With eBay and marketplaces, The Party People were late and we had to compete with established power sellers with thousands of reviews and far better ranking, so we had to compete on price. It would seem that new channels are generally lucrative for early adopters if they get traction. We have launched on many shopping sites that never took off, however the cost of trying was minimal compared with the benefits when they did take off.

Building from scratch

Being the first mover when there is a heavy technology component is not always a winning strategy and the results can vary. When we launched online in 1999 we built our store from scratch, because back then there were no comprehensive platforms. The problem with pioneering is that you burn a huge amount of cost to innovate, and ease the way for everyone else. That being said, we found in that case that the benefits outweighed the costs as we got the jump on our competition and we were rewarded with growing sales.

We moved to Magento 1 very late in its development, which we found was a positive situation. Everyone else had ironed out the kinks and there were far more plugins available when we started development, saving us lots of time and money. That is the main reason we have not moved to Magento Enterprise 2 just yet. Weighing up the cost of investing in a redundant platform vs moving to a new one is tricky but so far the feedback has been that waiting is the best option.

Likewise, for implementation of buy-now-pay-later as a first mover, the technology was expensive and users didn’t know what it was yet so the benefits where minimal.

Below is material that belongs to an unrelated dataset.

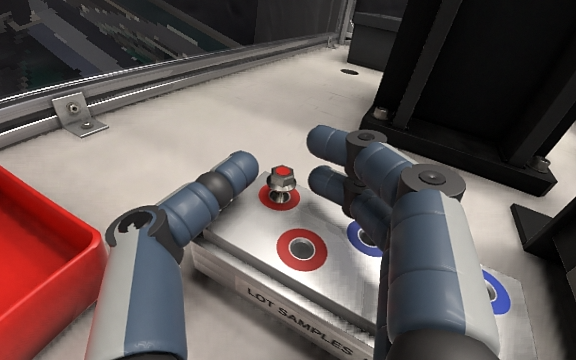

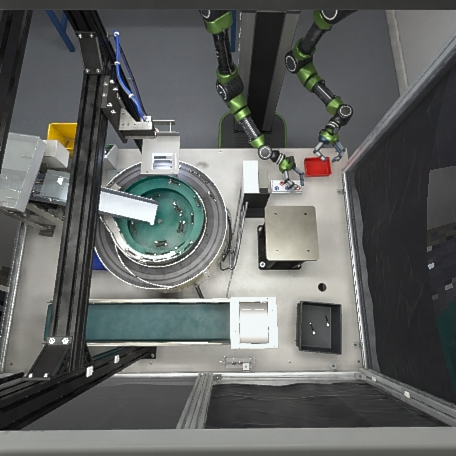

As new users caught on to the trend, the technology also developed and so integration became very cost-effective just at the time benefits started to present themselves.

What we have learned from being first or early compared with being late to implement something new is that we need to consider the cost of trying to solve any problems that come up – the cost of ironing out the bugs – compared with how the overall cost will come down once a product is mainstream. And we always remember, too, the possible competitive advantages of being an early mover.

Dean Salakas and his brother took over The Party People business from their parents in 2008. They operate two bricks-and-mortar stores in the Sydney area and are looking to expand again this year. He has a degree in marketing and operations management from the University of Western Sydney.